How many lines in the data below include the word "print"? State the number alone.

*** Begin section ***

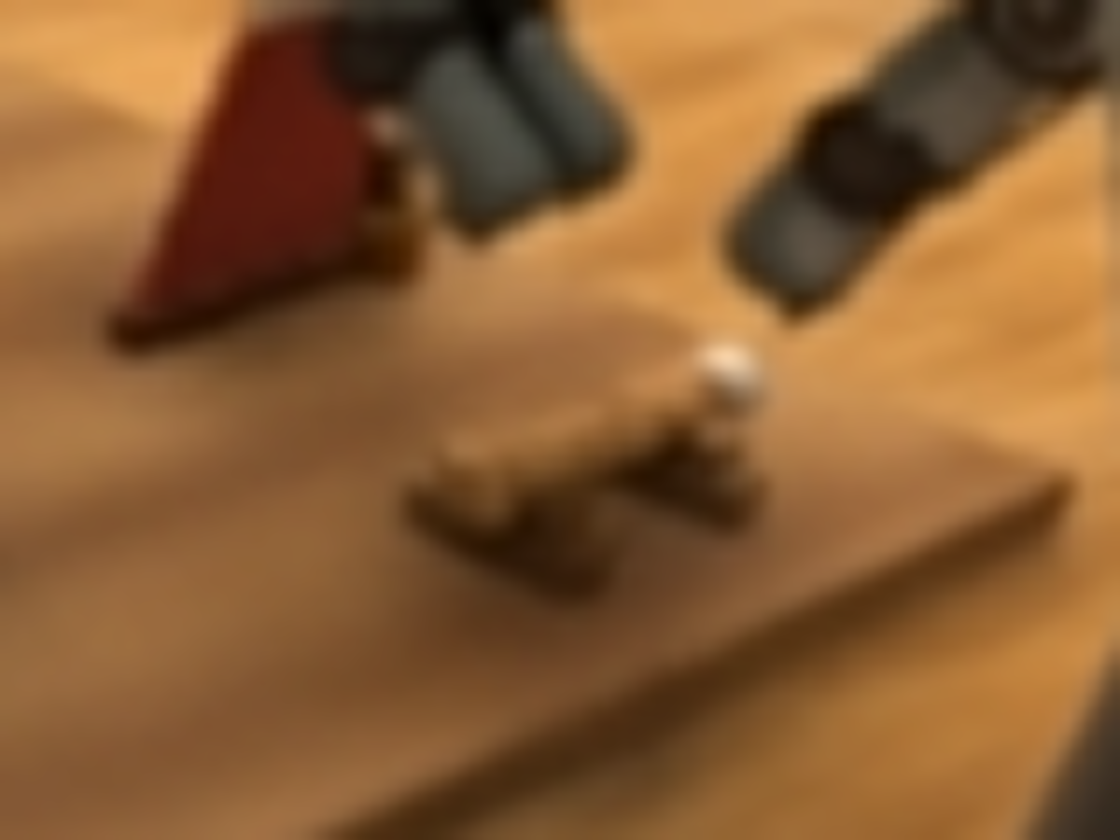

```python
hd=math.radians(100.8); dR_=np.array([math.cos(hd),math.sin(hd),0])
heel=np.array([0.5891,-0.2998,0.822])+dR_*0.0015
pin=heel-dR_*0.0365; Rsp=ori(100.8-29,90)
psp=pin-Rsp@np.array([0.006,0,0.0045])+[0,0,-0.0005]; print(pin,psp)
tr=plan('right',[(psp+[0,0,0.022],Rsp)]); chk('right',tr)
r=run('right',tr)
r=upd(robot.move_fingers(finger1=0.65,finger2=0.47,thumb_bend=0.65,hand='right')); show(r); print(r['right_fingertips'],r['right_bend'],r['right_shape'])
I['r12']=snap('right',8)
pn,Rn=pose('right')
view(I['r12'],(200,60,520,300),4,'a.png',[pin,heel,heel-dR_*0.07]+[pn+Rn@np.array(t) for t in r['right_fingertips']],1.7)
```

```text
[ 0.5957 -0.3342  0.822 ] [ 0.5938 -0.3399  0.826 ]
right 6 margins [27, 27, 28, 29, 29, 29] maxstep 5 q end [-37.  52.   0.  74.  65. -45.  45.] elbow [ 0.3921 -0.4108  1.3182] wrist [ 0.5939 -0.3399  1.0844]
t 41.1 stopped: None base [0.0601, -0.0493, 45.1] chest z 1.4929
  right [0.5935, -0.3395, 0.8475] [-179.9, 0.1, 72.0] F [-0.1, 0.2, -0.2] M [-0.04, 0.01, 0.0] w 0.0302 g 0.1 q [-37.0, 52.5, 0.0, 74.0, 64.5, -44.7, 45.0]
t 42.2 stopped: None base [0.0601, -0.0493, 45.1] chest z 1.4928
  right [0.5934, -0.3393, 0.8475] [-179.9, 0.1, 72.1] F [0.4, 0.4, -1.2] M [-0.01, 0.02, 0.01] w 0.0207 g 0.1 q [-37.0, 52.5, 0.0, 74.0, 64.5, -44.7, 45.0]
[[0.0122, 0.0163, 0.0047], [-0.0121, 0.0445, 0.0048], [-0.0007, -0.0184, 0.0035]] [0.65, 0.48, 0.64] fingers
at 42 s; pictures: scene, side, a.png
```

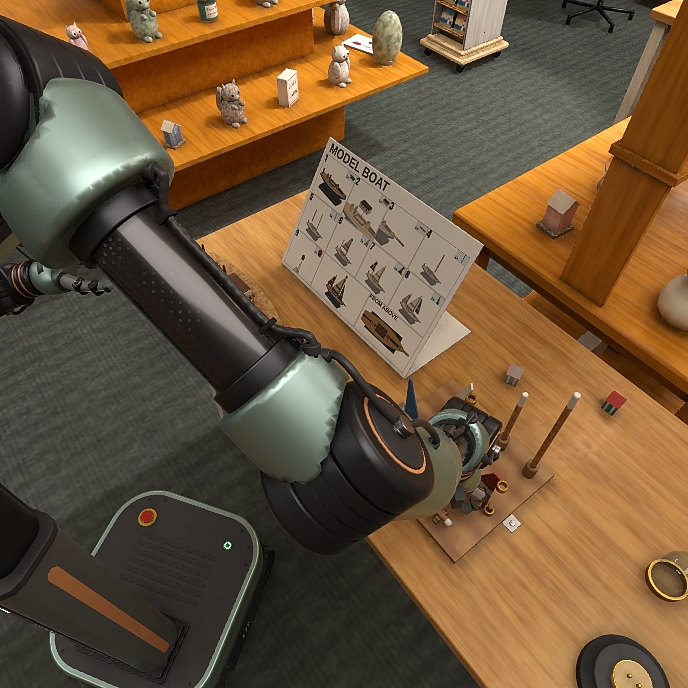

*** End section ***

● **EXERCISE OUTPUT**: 2